Lisa Morris's avatar

Thank you for sharing this David. That's not just a beautiful story. That's exactly what the door swinging inward looks like in a life.

Thank you for leaving this here. Someone needed to read it today. Me.

Mimi Young's avatar

I needed to hear this today. I believe it is my time to turn and see myself as God meant me to be. But most of all to give my children back to God where they belong. I will trust in the Lord…

Kathleen M. McGuinness's avatar

Makes perfect sense! I plan to go to Coleman’s one day seminar in Chicago on July 31st. Let the silent retreat and Chicago event marinate till her birthday in October. Hopefully my amends letter, is the gifts and words she has been wanting to hear and deserves. It may not open any doors, and I will live with that with little expectation. Other than saying kindness from her mom she deserves. I just could not hear….some of the things she said for years to me. Now I do.

Elizabeth Hummel's avatar

Loved stumbling upon this today.

I am not estranged from a child or a parent, but I’m interested in this phenomenon, so I read it when a friend posted it on Facebook. And even though I’m not in this devastating place you have been, this terrible place where so many still are, even though it’s not my portal and I can only imagine the depth of your suffering born from this specific experience of estrangement from your beloved, I still found so much resonance and wisdom. You are touching on something way beyond estrangement, as you know, as you write yourself: “…the estrangement from the Self that was there before any of this began. And it is that one, finally remembered, that changes everything.” There is always hope. We can awaken and claim our aliveness from the shadows.

Lisa Morris's avatar

Elizabeth, I love what you captured here. I’m glad it wasn’t your path, but clearly your compassion is evident, as well as your understanding that deeply we are all one. Thank you for sharing this. I appreciate it so much.

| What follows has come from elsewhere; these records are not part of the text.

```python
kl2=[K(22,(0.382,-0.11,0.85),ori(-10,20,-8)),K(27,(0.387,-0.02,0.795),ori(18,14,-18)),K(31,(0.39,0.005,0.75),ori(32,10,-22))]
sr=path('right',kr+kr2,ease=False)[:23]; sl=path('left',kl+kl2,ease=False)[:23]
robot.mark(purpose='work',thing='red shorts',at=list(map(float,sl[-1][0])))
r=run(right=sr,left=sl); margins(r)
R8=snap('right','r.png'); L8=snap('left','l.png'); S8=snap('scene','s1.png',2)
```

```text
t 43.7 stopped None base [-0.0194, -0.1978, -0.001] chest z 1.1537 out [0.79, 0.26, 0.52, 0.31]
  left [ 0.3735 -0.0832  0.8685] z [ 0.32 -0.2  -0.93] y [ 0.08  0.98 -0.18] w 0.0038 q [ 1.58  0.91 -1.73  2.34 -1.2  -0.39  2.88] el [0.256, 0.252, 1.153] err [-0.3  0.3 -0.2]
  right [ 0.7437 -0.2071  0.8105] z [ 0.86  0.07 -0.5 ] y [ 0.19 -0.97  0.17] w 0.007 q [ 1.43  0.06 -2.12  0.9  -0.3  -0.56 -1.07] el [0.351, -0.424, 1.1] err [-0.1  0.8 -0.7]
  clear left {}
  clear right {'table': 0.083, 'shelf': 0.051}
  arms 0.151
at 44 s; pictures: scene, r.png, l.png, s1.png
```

Kathleen M. McGuinness's avatar

I believe what you say is true. It has taken almost 2 years of painful estrangement from my adult children...and now I finally see what they have been saying. They used shaming and blaming words...but I can get past that now...and just see they are hurt. I love & miss them so much. As a single mom I have had to be strong, worker harder than most...and there was not much leftover to give to them in listening empathically, being respectful of their space...and I was just bossy, as I did not want them to be hurt by life's cruelties and a mean Dad. I always showed up, did all the right things, fed them, clothed them, drove them, educated them....and after 30 years in Recovery, I think I see what they wanted from me but I did not give them. I just realized it this week! I am going to a 3 day silent retreat ( ugh- sounds awful but I am going to try it) in July. I will write a brand new amends to them coming from a totally different place this time. I am hopeful about them, Proud of them for their self care. I know it was hard. and finally...and finally thriving in spite of this painful learning experience. Kathleen

Lisa Morris's avatar

Kathleen.

This is beautiful.

What you've just described… moving from hearing shaming and blaming words to seeing the hurt underneath them, that’s real awareness. In two years you found what some people never find at all.

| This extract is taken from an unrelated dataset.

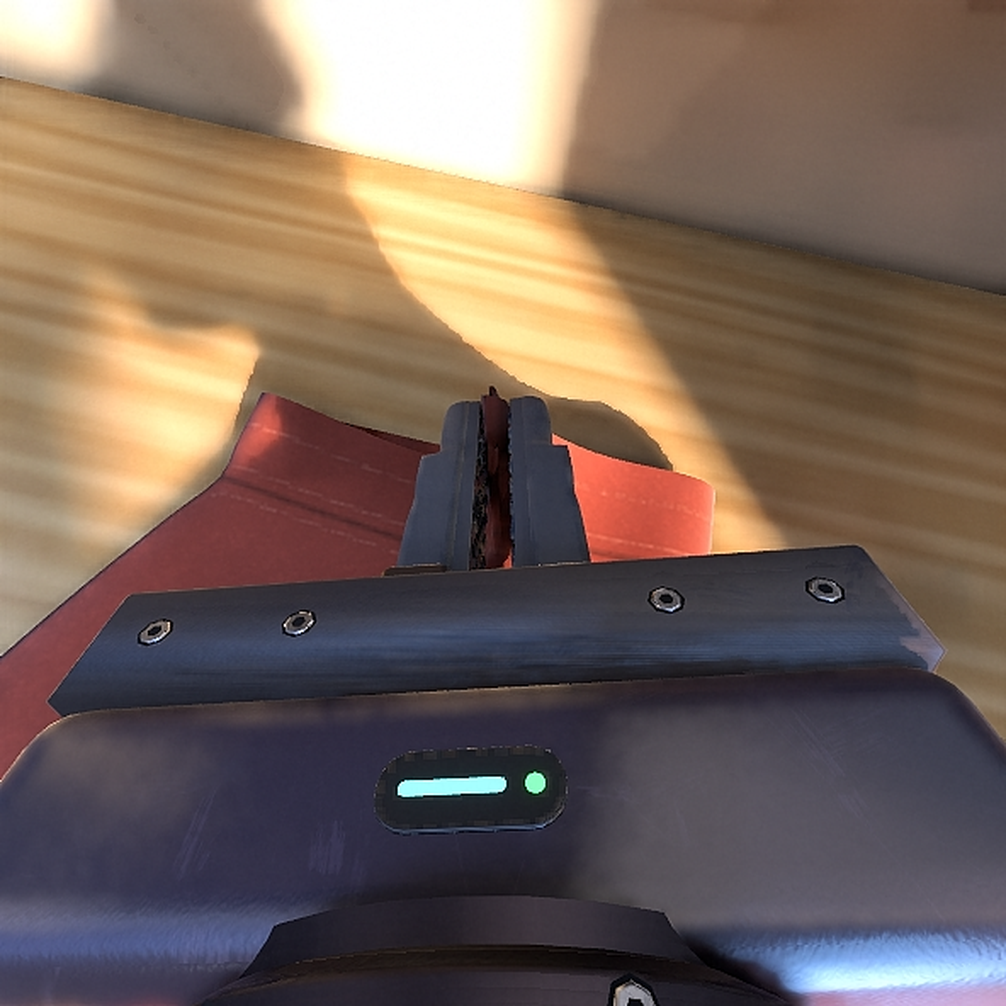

And a silent retreat. Yes. Go. Something happens in that kind of silence that no amount of talking or processing can reach.

I want to gently sit beside you on one thing though, and not to dim what you're feeling, because what you're feeling is real and right and hard won.

The insight is the gift. Not what you do with it next.

An amends written from a new place is a beautiful thing. And I'd invite you to write it — for yourself. Let it live there for a while. Let the retreat settle. Let the understanding deepen without rushing it toward an outcome.

Because here is what I've watched, and I say this with so much compassion. Our children can feel the difference between a letter that comes from genuine change and one that comes from hope for a response. Even when we can't.

The work you're doing is exactly right. Now it just needs consistency and integration, and that takes time. I hope this makes sense.